Catalogue des manuscrits cam des bibliothèques françaises

par Christiane Rageau
par P.B. Lafont, Po Dharma et Nara Vija. - École française d'Extrême-Orient, 1977. - 261 p. ; 28 cm. - (Publications de l'École française d'Extrême-Orient ; 114.) Index p. 241-261.

Pratiquement interrompues pendant un demi-siècle, les études cam ont repris vigueur ces dernières années dans le cadre du Centre d'histoire et civilisation de la péninsule indochinoise de la IVe section de l'EPHE (École pratique des hautes études). Un Groupe de recherche cam s'est constitué en 1969 dans son sein et a alors très vite établi un bilan des recherches faites auparavant ainsi que de la documentation existante (publié in Actes du XIXe Congrès international des Orientalistes, Asie du Sud-Est. - Paris, 1977).

Depuis sa création, le Groupe a préparé une bibliographie sur les cam et le Campà qui doit paraître prochainement. Un état de l'épigraphie a été dressé et le fonds des archives royales cam de la Société asiatique commence à être dépouillé. Quant aux manuscrits - précisons qu'il n'existe pas d'imprimés - aucun recensement n'en avait jamais été fait. Préalablement à la rédaction même des notices, et compte tenu de l'ampleur du projet de recherche, le Groupe a mis au point un système de translittération de l'écriture cam valable pour le cam ancien, celui des inscriptions, le cam moyen et le cam moderne, celui des manuscrits (publié in BEFEO, Tome LXIV, p. 243-255 sous le titre « Essai de translittération raisonnée du cam »).

En ce qui concerne l'inventaire des manuscrits se trouvant en France, le Groupe a repéré cinq collections dans des institutions parisiennes. Ces cinq fonds sont décrits, ce qui n'exclut pas le fait que des manuscrits isolés puissent encore se trouver, non identifiés, dans des bibliothèques municipales ou privées. Au total, 347 pièces sont analysées. Elles sont conservées à l'EFEO (École française d'Extrême-Orient), la Société asiatique, les Missions étrangères de Paris, le Centre d'histoire et civilisation de la péninsule indochinoise et la Bibliothèque nationale. L'importance de ce chiffre a étonné les spécialistes.

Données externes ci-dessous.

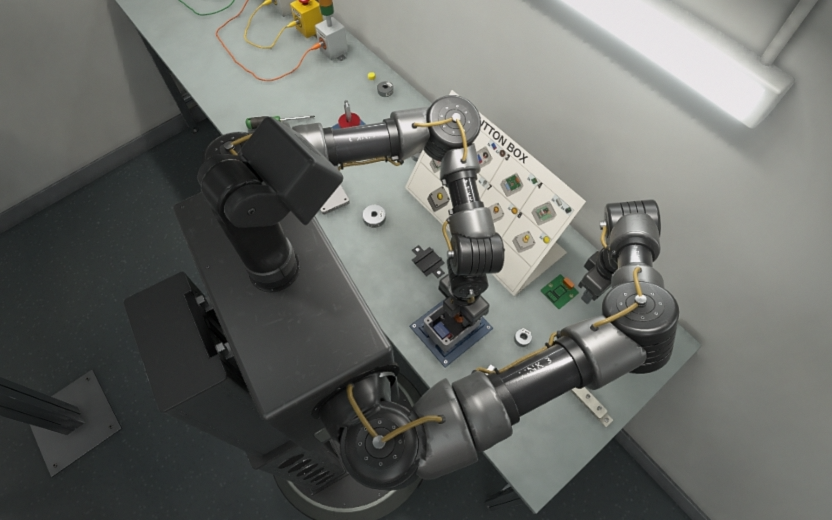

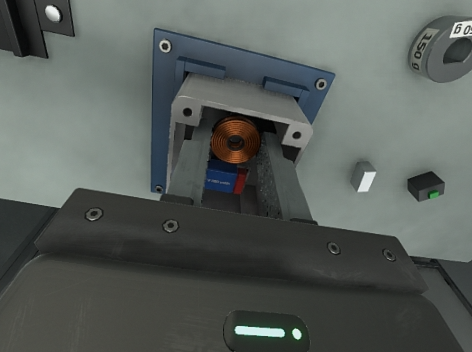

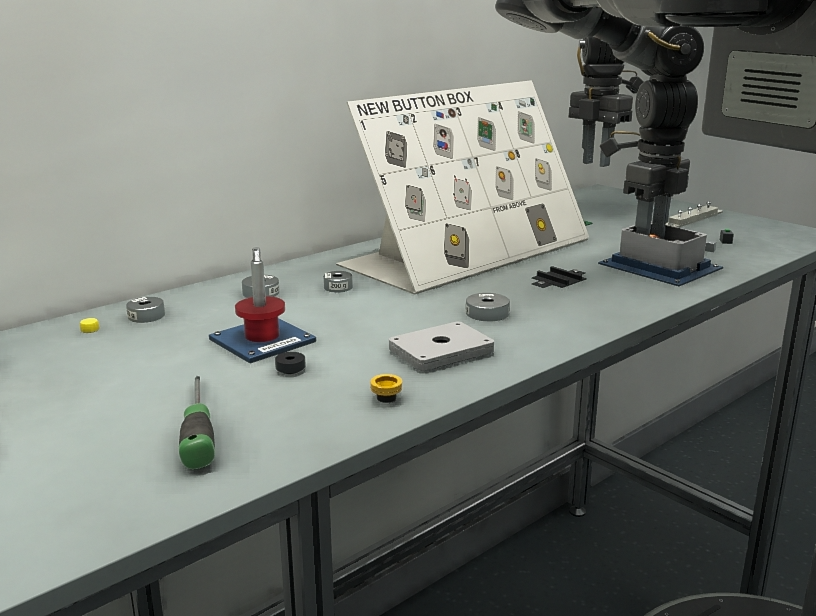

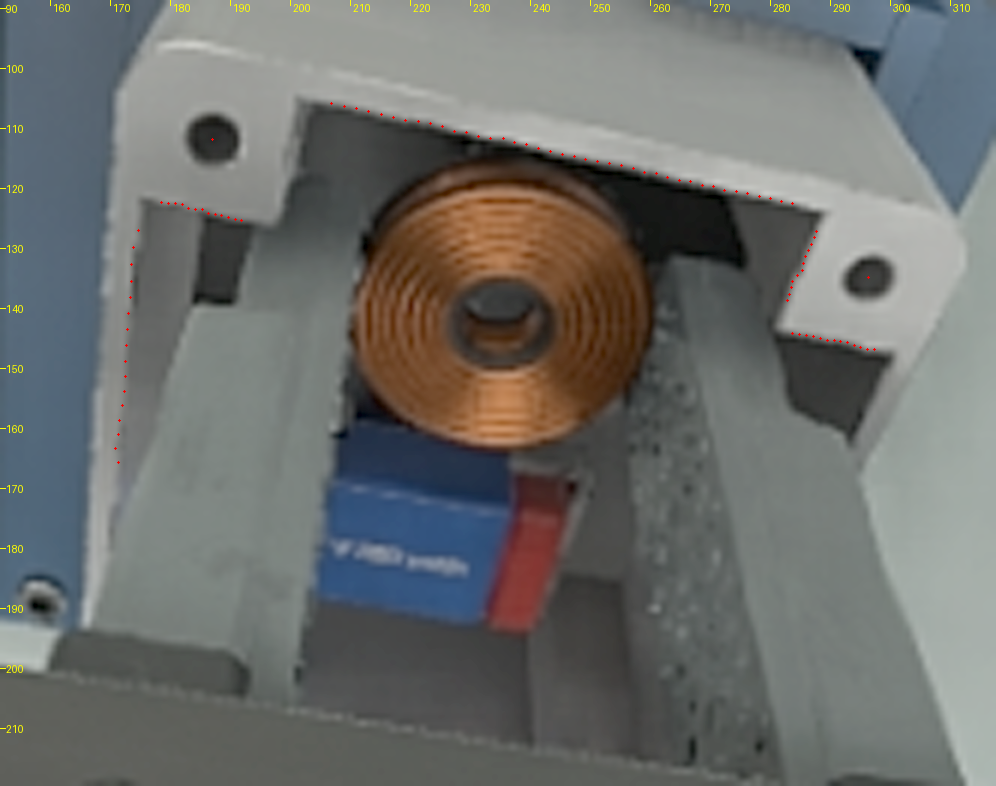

Que contiennent ces textes, comment se présentent-ils, d'où viennent-ils ? Il faut d'abord se souvenir que le Campà, royaume indianisé attesté dès la fin du IIe siècle (après J.-C.) par les textes chinois, exista sur la côte de l'actuel centre Vietnam avant de disparaître peu à peu sous les assauts des Vietnamiens descendant vers le Sud. Aujourd'hui, il reste de ce pays des vestiges archéologiques comportant des inscriptions en cam et en sanskrit et surtout trois groupes humains. Le premier de ces groupes, le plus important, est installé au Vietnam dans la province de Thuân Hai. Un second groupe se trouve un peu plus à l'ouest, dans la région de Châu Dôc. Le troisième vivait au Cambodge, non loin de Phnom-Penh. Sur le plan religieux, la majorité de cette population est islamisée bien qu'un certain nombre, en particulier au Vietnam, pratiquent encore une religion qu'ils qualifient de brahmanique.

On était persuadé, jusqu'à ces dernières années, que la plupart des manuscrits cam avaient disparu avec la perte de l'indépendance du Campà. C'est pourquoi aucune étude sur cette littérature n'a jamais été tentée. En fait, il n'en est rien. Des manuscrits, soit sur feuilles de palmier gravées au poinçon, soit sur papier dit chinois noté à l'aide d'une encre locale, sont conservés et jalousement dissimulés aux curieux dans les villages cam. Des orientalistes comme P. Mus, E.M. Durand ou G. Moussay ont recueilli une partie importante des collections conservées en France. Néanmoins, il faut noter que les manuscrits originaux sont relativement peu nombreux « ce qui est normal, précisent les auteurs, car un véritable chercheur ne dépouille pas, même par achat, un détenteur de textes, car ceux-ci, fondement de la culture locale, doivent rester au sein du groupe qui les a conçus et qui les utilise ».

La volonté de grouper dans un volume unique tous les manuscrits cam se trouvant en France doit être saluée ici. Sans remettre en question l'originalité de chacun des fonds décrits séparément, les auteurs de ce travail ont réussi à mettre à la disposition des chercheurs un ensemble de documents très variés, abordant les aspects les plus divers de la culture cam. Un très intéressant index par matières - à côté d'un index des noms - donne sa cohérence à l'ensemble et en fait l'outil documentaire que les auteurs ont véritablement souhaité réaliser.